第35話「知らないのは俺だけ」
失われた記憶をまさぐるリューヤ。一体、リューヤの身に何が起こったのか
意を決したリューヤは紫炎教に連絡を取り、アポをとった。
いつでも来てくれという話であった為、リューヤはすぐに紫炎のいる森に向かう事にした。
つけられていないか注意し、電車に乗り東京へ向かった。空白の一週間はどう思い出そうとしても思い出せない。必死に思い出そうとしても額から汗が流れるばかりで、なんの進展も無かった。やはり記憶は、G山で包囲されたところで途切れ、次の記憶はA-3の部屋の前だった。
リューヤの心中を不安が駆け巡った。西城もヨーコも敵の手に落ち(本当に敵と言えるかどうかはまだ判明していないが)リューヤ共々何らかの操作を受け、開放されただけではないかという不安が残った。
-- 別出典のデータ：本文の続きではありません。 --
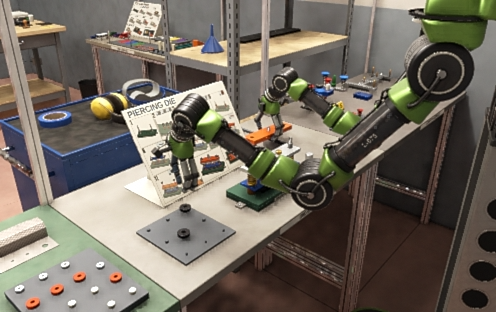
だが、西城の残した手紙の文面から考えれば、完全に記憶が欠落しているのはリューヤ一人であり、西城もヨーコも(ヨーコに関しては想像に過ぎないが)何らかの結論を持ち帰っている。しかも、西城はリューヤが何かを覚えていない可能性すら示唆している。
リューヤはハッとして自分の携帯電話を手に取った。
アレクシーナより、紫炎より西城に聞けばいいのだ。こんな簡単な事を失念する程リューヤは混乱し慌てていたのだ。
リューヤは新幹線の中にある電話BOXに入り、新幹線内の電話を手に取り西城の携帯電話の番号を押した。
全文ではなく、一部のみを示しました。